Sebutlah namanya Dian. Dian adalah seorang perempuan yang pemalu
dan boleh dibilang anti sosial. Dia lebih senang menyendiri dan menjauhkan
dirinya dari keramaian. Dia tidak suka mengunjungi perkumpulan dan lebih nyaman
menyendiri di kamarnya alih-alih memenuhi ajakan temannya untuk pergi ke sebuah
acara.
Hingga pada suatu hari, teman dekatnya bilang kepada Dian, “Tahu
nggak sih. Kamu nggak berbeda seperti orang kebanyakan ketika kita ngobrol
bareng. Kamu bisa bercanda dan berbicara berbagai macam hal sama saya. Tapi
tiba-tiba kamu jadi pendiam ketika berada di berbagai acara pertemuan.”
Dian merasa malu karena temannya mengatakan hal yang sebenarnya.
Dian merasa dirinya tidak memiliki masalah yang besar dan menganggap bahwa apa
yang selama ini terjadi adalah normal. tapi ketika teman dekatnya itu
mengatakan hal yang sebenarnya, dia merasa ada yang salah dalam dirinya.
‘Iya, kenapa saya menjadi pendiam ketika saya berada di keramaian?

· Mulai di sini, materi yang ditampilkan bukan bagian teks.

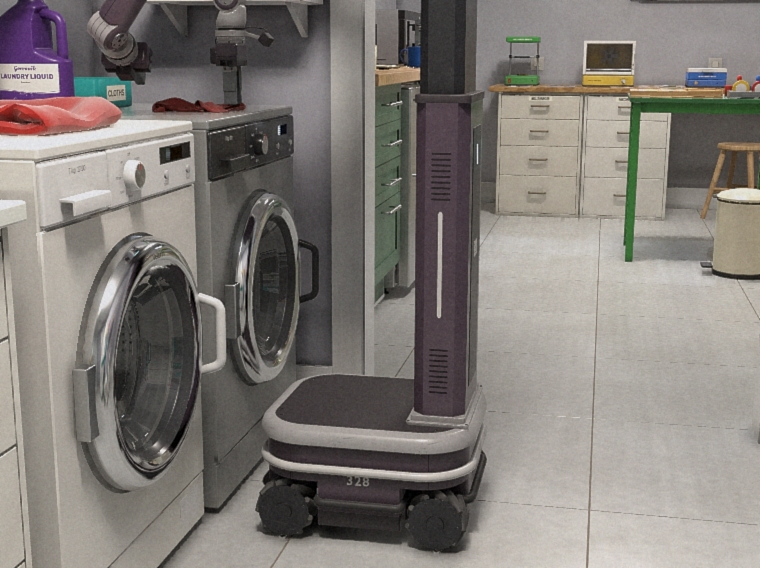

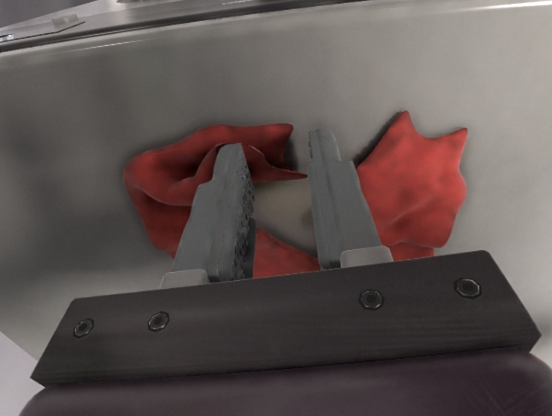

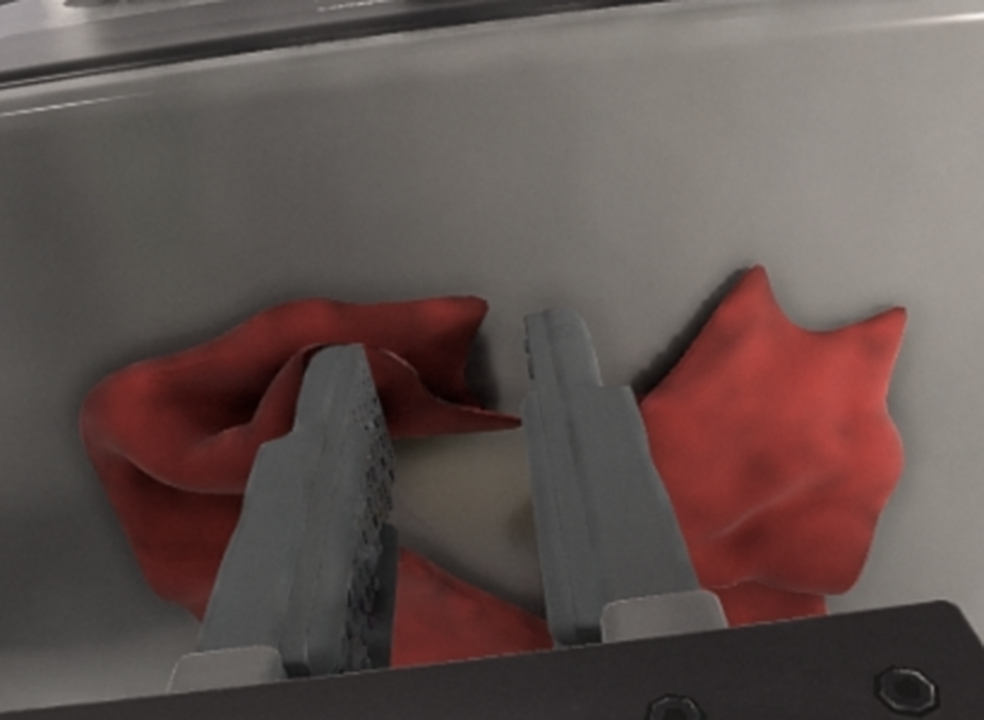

Kenapa saya hanya akrab dengan orang-orang tertentu? Kenapa saya begitu sulit
untuk berinteraksi dengan orang lain?
Pertanyaan-pertanyaan itu memenuhi benak Dian dan membuatnya merasa
tidak memiliki keistimewaan.
Kemudian Dian berkata kepada temannya, “Bukan kenapa-napa. Saya
hanya merasa tidak tahu bagaimana harus memulai percakapan dengan orang lain.
Saya pernah mulai berbicara di tengah perkumpulan ketika saya melihat mereka
berbicara dengan nyaman. Tapi saya terlalu canggung dan mereka memandang saya
dengan tatapan aneh.”
Bingung untuk mengatakan sesuatu ketika berada di pertempuan atau
perkumpulan tidak hanya terjadi pada Dian. Merasa canggung dan malu untuk
memulai percakapan juga bukan hanya masalah yang dialami Dian. Bahkan penulis
pun pernah mengalaminya.
Saya pernah merasakan kecanggungan yang tak tertahankan ketika saya
menghadiri perkumpulan, baik itu perkumpulan keluarga besar (yang sebagian
besar saya tidak memiliki keakraban dengan mereka) atau dengan teman-teman masa
sekolah dulu. Saya lebih memilih scroll facebook dan instagram alih-alih
mengobrol dengan mereka dan berbicara berbagai macam topik.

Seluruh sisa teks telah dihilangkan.